2. Using HTTP instead of HTTPS for MBS
Symptom: Silent connection drop — no error, no response
Fix: Verify pega/mobilebuild/baseurl DSS is set to https://mobilebuildserver.pega.com/buildserver (not http://).
3. IP-based firewall rules becoming stale
Symptom: Builds suddenly stop working after working fine for months
Fix: Switch to hostname-based rules.
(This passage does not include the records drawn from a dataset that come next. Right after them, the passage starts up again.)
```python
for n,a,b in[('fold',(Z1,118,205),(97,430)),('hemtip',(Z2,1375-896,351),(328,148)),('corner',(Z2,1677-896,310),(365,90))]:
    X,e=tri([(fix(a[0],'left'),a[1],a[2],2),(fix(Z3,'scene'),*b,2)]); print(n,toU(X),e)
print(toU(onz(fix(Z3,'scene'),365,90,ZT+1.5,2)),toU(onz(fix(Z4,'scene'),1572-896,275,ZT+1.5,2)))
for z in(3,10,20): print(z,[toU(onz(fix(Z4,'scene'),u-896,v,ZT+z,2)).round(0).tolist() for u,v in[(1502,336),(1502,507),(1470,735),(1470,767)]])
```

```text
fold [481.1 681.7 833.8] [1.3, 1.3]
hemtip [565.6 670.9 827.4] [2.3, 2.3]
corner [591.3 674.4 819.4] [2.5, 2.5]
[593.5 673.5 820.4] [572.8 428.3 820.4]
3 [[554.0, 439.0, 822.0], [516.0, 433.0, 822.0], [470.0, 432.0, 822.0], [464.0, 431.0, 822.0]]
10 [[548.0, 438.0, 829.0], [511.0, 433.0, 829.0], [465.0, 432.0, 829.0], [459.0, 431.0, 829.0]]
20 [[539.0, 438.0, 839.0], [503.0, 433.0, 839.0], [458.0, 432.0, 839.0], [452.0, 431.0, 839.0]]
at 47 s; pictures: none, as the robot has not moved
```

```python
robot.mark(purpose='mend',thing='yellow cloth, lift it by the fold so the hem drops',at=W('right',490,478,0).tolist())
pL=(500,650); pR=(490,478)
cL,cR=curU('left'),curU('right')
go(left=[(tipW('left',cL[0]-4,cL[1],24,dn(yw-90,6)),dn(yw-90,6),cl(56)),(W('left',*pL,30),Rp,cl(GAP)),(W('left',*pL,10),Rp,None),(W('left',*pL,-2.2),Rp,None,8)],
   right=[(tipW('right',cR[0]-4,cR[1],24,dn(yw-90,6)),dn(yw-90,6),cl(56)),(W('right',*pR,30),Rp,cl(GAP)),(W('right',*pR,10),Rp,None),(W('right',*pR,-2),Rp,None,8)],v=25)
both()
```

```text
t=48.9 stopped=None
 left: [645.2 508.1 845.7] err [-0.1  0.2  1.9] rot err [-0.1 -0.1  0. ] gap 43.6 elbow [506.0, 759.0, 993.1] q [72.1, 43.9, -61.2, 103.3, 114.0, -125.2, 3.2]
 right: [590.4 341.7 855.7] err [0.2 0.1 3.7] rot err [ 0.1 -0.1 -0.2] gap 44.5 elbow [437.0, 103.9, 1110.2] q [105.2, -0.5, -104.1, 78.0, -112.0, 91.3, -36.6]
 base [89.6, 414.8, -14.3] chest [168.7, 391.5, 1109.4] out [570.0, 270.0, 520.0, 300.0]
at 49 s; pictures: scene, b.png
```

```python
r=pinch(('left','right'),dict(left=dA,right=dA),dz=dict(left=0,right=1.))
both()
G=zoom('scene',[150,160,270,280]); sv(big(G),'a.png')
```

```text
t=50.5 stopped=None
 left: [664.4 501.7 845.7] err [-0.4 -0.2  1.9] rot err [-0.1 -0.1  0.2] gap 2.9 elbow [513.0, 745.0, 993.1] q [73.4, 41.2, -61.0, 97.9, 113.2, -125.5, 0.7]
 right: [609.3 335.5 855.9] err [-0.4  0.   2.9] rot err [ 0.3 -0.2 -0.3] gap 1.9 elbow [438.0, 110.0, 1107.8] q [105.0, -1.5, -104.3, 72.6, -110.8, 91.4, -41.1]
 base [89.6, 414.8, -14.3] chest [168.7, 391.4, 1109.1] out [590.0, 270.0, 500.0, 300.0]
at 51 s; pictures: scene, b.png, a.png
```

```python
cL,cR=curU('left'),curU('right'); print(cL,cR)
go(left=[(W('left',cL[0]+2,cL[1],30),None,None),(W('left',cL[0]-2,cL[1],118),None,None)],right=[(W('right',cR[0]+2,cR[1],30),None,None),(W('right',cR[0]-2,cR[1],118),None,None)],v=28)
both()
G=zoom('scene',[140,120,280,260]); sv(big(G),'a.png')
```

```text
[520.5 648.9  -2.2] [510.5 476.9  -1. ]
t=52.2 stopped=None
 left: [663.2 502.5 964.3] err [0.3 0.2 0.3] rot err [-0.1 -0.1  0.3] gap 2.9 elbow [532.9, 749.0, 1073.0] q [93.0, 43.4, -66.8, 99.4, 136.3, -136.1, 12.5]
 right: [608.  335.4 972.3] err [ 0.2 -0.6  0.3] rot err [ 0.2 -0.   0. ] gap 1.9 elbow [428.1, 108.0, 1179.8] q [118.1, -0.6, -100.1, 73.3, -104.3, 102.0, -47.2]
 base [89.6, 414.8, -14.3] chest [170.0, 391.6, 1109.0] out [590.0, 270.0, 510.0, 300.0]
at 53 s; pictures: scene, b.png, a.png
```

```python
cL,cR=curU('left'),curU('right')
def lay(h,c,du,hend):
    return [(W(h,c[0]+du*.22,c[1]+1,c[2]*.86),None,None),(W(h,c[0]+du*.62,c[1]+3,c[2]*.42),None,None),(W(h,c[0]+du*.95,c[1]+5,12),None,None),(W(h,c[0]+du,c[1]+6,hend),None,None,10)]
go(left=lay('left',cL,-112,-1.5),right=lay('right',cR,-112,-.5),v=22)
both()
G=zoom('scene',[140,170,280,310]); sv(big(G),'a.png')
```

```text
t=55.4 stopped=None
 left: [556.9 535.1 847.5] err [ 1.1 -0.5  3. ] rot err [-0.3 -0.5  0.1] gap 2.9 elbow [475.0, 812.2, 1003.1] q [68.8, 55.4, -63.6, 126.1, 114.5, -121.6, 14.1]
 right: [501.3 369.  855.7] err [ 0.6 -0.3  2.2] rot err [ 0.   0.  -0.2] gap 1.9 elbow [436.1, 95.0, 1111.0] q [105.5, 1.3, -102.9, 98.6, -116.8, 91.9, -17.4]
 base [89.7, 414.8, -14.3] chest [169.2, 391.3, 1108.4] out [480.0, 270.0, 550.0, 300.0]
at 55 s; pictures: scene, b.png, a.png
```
If IP-based rules are mandatory, schedule quarterly reviews using the dig and curl commands above.
4. FCM token refresh blocked
Symptom: Android push notifications fail silently or with auth errors
Fix: Ensure accounts.google.com:443 is open — FCM service account tokens expire and must be refreshed periodically.
5. Expired APNs certificate
Symptom: iOS push notifications stop working, no firewall change
Fix: APNs certificates expire annually. Rotate via your Apple Developer account and re-upload in Pega Mobile Channel configuration.